How does CPU Cooling Work?

#006 / Heat Transfer Easy

A square silicon chip (k = 150 W/m∙K) is of width w = 5 mm on a side and of thickness t = 1 mm. The chip is mounted in a substrate such that its side and back surfaces are insulated, while the front surface is exposed to a coolant.
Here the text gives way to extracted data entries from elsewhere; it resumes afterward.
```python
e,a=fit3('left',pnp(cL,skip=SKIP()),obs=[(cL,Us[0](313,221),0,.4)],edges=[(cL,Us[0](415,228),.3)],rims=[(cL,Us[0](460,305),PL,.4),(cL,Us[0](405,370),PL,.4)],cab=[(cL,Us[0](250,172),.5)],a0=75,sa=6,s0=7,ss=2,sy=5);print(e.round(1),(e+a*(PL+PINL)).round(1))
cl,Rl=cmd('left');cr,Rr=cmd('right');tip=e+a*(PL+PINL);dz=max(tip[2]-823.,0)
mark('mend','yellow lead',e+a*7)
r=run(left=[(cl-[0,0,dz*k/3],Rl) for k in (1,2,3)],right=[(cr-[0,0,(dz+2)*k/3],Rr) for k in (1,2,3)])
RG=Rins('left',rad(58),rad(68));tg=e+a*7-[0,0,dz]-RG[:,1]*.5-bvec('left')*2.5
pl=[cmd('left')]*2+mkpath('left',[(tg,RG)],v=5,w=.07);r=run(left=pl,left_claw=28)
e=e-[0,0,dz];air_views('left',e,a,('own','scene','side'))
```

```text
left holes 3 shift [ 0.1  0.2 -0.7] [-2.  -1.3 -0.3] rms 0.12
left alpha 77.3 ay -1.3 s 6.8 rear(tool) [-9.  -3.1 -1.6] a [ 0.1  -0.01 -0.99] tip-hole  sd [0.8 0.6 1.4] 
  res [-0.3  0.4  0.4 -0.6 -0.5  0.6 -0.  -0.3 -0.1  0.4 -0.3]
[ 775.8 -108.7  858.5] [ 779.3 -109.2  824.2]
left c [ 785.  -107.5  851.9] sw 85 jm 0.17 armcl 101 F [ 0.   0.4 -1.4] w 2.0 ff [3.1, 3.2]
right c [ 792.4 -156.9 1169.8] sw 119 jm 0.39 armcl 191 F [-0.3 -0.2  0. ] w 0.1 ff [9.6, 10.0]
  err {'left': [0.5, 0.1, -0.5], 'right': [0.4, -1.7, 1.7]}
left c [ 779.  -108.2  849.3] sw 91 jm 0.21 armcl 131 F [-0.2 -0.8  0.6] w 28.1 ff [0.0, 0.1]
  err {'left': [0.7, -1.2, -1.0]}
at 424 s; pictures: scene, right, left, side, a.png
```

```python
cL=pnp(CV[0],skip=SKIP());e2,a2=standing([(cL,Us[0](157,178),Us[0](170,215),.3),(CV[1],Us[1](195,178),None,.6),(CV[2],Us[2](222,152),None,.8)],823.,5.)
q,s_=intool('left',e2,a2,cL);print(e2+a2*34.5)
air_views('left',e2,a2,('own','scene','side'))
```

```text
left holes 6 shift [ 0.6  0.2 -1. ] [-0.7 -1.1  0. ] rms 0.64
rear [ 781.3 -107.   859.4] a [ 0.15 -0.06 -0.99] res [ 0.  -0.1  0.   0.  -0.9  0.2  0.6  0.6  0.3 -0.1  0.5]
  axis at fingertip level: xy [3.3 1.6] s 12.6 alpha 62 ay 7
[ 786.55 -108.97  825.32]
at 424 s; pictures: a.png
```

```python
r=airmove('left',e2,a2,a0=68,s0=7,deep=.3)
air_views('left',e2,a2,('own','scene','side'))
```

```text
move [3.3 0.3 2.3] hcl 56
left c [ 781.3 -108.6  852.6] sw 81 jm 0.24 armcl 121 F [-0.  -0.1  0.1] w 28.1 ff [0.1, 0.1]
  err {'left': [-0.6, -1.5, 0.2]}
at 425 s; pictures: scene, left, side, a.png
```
If 40 W are being dissipated in circuits mounted to the back surface of the chip, what is the steady-state temperature difference between back and front surfaces?

Expand Hint
Fourier's law of conduction:
$$$\dot{Q}=kA\frac{\Delta T}{dx}$$$
where $$\dot{Q}$$ is the rate of heat transfer, $$k$$ is the thermal conductivity, $$A$$ is the surface area perpendicular to the direction of heat transfer, $$\Delta T$$ is the change in temperature, and $$dx$$ is the distance.
Hint 2
$$$\Delta T=\frac{t\times \dot{Q}}{k\cdot w^2}$$$
ASSUMPTIONS : (1) Steady state conditions, (2) Constant properties, (3) Uniform heat dissipation, (4) Negligible heat loss from back and sides, (5) One-dimensional conduction chip.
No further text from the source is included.